The little doctor eyed
him sideways.

"Gosse was here a
few years ago with one of his parties of winkle-picking bas-bleus.
Have you read his Omphalos?"

Charles smiled. "I
found it central to nothing but the sheerest absurdity."

And now Grogan, having
put him through both a positive and a negative test, smiled bleakly
in return. "I told him as much at the end of his lecture here.
Ha! Didn't I just." And the doctor permitted his Irish nostrils
two little snorts of triumphant air. "I fancy that's one bag of
fundamentalist wind that will think twice before blowing on this part
of the Dorset littoral again."*
[*
Omphalos: an attempt to untie the geological knot is now forgotten;
which is a pity, as it is one of the most curious--and
unintentionally comic--books of the whole era. The author was a
Fellow of the Royal Society and the leading marine biologist of his
day; yet his fear of Lyell and his followers drove him in 1857 to
advance a theory in which the anomalies between science and the
Biblical account of Creation are all neatly removed at one fine blow:
Gosse's ingenious argument being that on the day God created Adam he
also created all fossil and extinct forms of life along with
him--which must surely rank as the most incomprehensible cover-up
operation ever attributed to divinity by man. Even the date of
Omphalos--just two years before The Origin--could not have been more
unfortunate. Gosse was, of course, immortalized half a century later
in his son Edmund's famous and exquisite memoir.]

He eyed Charles more
kindly.

"A Darwinian?"

"Passionately."

Grogan then seized his
hand and gripped it; as if he were Crusoe, and Charles, Man Friday;
and perhaps something passed between them not so very unlike what
passed unconsciously between those two sleeping girls half a mile
away. They knew they were like two grains of yeast in a sea of
lethargic dough--two grains of salt in a vast tureen of insipid
broth.

Our two carbonari of the
mind--has not the boy in man always adored playing at secret
societies?--now entered on a new round of grog; new cheroots were
lit; and a lengthy celebration of Darwin followed. They ought, one
may think, to have been humbled by the great new truths they were
discussing; but I am afraid the mood in both of them--and in Charles
especially, when he finally walked home in the small hours of the
morning--was one of exalted superiority, intellectual distance above
the rest of their fellow creatures.

Unlit Lyme was the
ordinary mass of mankind, most evidently sunk in immemorial sleep;
while Charles the naturally selected (the adverb carries both its
senses) was pure intellect, walking awake, free as a god, one with
the unslumbering stars and understanding all.

All except Sarah, that
is.
 

20

Are God and Nature then at strife,
That Nature lends
such evil dreams?
So careful of the type she seems,
So
careless of the single life . . .
--Tennyson, In Memoriam (1850)
Finally, she broke the silence and spelled it out to Dr.
Burkley.
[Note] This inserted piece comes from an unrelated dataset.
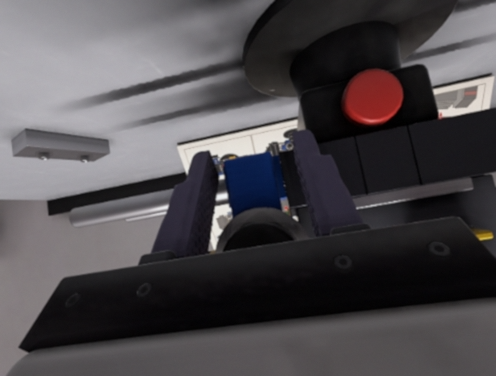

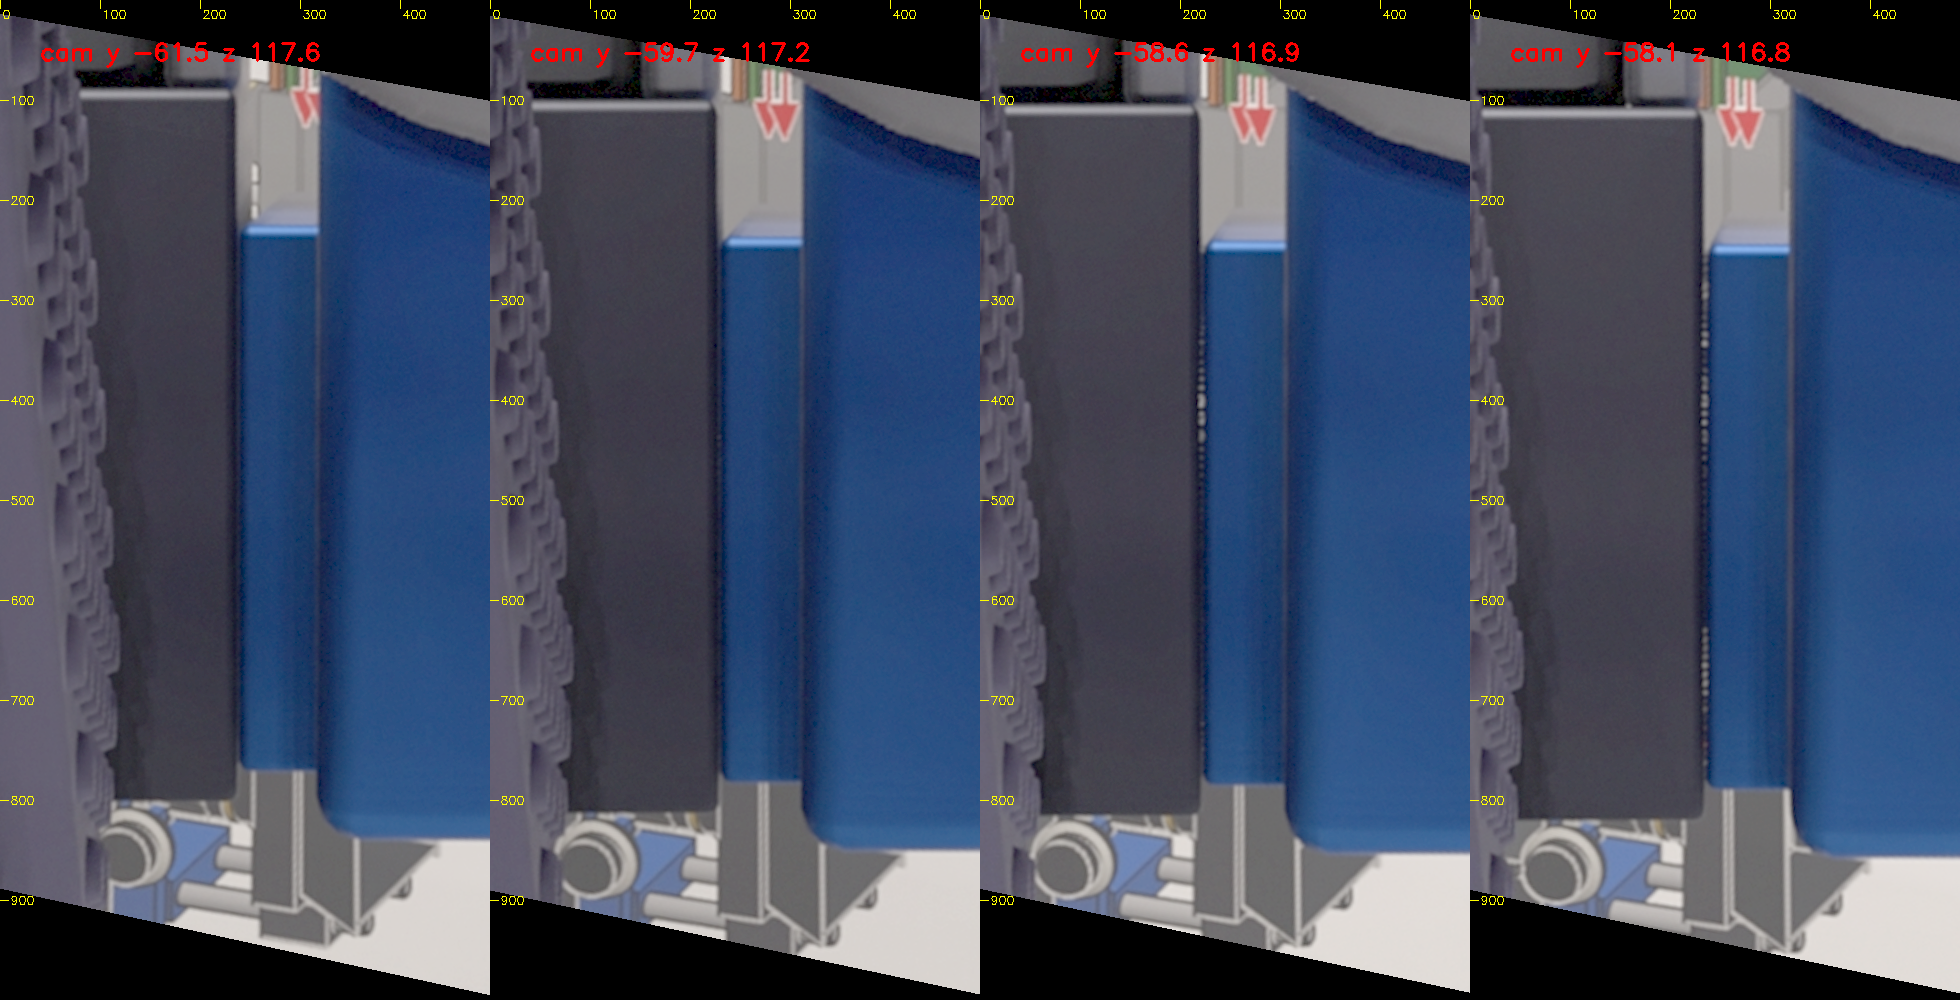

Kneeling, the physician indicated her ghastly skirt with a
trembling hand. "Another dress?" he suggested diffidently.
"No," she whispered fiercely. "Let them
see what they've done."
--William Manchester, The Death of a
President

She stood obliquely in the shadows at the tunnel of ivy's other
end. She did not look round; she had seen him climbing up through the
ash trees. The day was brilliant, steeped in azure, with a warm
southwesterly breeze. It had brought out swarms of spring
butterflies, those brimstones, orange-tips and green-veined whites we
have lately found incompatible with high agricultural profit and so
poisoned almost to extinction; they had danced with Charles all along
his way past the Dairy and through the woods; and now one, a
brilliant fleck of sulphur, floated in the luminous clearing behind
Sarah's dark figure. Charles paused before going into the dark-green
shade beneath the ivy; and looked round nefariously to be sure that
no one saw him. But the great ashes reached their still bare branches
over deserted woodland. She did not turn until he was close, and even
then she would not look at him; instead, she felt in her coat
pocket
and silently, with downcast eyes, handed him yet another test, as if
it were some expiatory offering. Charles took it, but her
embarrassment was contagious.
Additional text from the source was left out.